Pharmaceutical treatment options for aortic root pathology in Marfan syndrome
Aortic pathology can have devastating consequences with significant morbidity and mortality. Marfan syndrome patients have a profound predisposition to develop aortic root pathology and can develop complications of aortic root pathology such as aneurysm of the aorta (especially the aortic root), aortic dissection and aortic valve regurgitation.
Recent advances in understanding the pathophysiology of the consequences of fibrillin-1 deficiency in Marfan syndrome and the development of murine models of this condition have opened up the possibility for translational research to be conducted in this area. Potential pharmacological treatments can now be extensively researched prior to clinical trials.

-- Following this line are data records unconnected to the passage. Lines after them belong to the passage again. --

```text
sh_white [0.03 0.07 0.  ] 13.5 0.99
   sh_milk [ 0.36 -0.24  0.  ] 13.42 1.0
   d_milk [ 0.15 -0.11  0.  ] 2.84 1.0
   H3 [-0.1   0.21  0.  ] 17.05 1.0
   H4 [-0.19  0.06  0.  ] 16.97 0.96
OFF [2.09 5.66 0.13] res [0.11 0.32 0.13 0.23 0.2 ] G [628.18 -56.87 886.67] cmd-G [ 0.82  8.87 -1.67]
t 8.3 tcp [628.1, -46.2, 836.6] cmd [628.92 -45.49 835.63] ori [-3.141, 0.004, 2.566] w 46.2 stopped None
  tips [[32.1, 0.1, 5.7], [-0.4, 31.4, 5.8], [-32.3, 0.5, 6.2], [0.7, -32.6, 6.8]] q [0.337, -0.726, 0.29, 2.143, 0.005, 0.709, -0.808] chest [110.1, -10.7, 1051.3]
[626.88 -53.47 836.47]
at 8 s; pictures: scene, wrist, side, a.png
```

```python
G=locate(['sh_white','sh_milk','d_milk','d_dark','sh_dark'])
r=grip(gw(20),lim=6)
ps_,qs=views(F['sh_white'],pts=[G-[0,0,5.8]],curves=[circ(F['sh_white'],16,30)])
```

Pravastatin, a 3-hydroxy-3-methyl-glutaryl-CoA (HMG-CoA) reductase inhibitor has been shown to have a beneficial effect on atherosclerosis via “pleiotropic,” or noncholesterol related, anti-inflammatory mechanisms. These mechanisms may have a beneficial effect in aortic root pathology in Marfan syndrome.
The first aim of this research was to establish a natural history of aortic root pathology in Marfan syndrome and to study multiple aspects of aortic root pathology to gain an insight into the pathophysiology of the disease. The second aim was to compare the efficacy and mechanism of potential pharmacological treatments to attenuate aortic root pathology in Marfan syndrome, Pravastatin, Losartan and Doxycycline. The third aim was to optimise the dose and timing of administration of Pravastatin for aortic root pathology in Marfan syndrome. These aims were studied in a murine model of Marfan syndrome.
The results obtained demonstrate that Pravastatin is equipotent to Losartan in attenuation of aortic root dilatation in a murine model of Marfan syndrome. Doxycycline’s performance was inferior to both Pravastatin and Losartan in attenuation of aortic root pathology.
This research provides a basis for further study into the mechanisms of aortic pathology. It also provides evidence for a novel potential treatment for aortic root pathology in Marfan syndrome, namely, Pravastatin.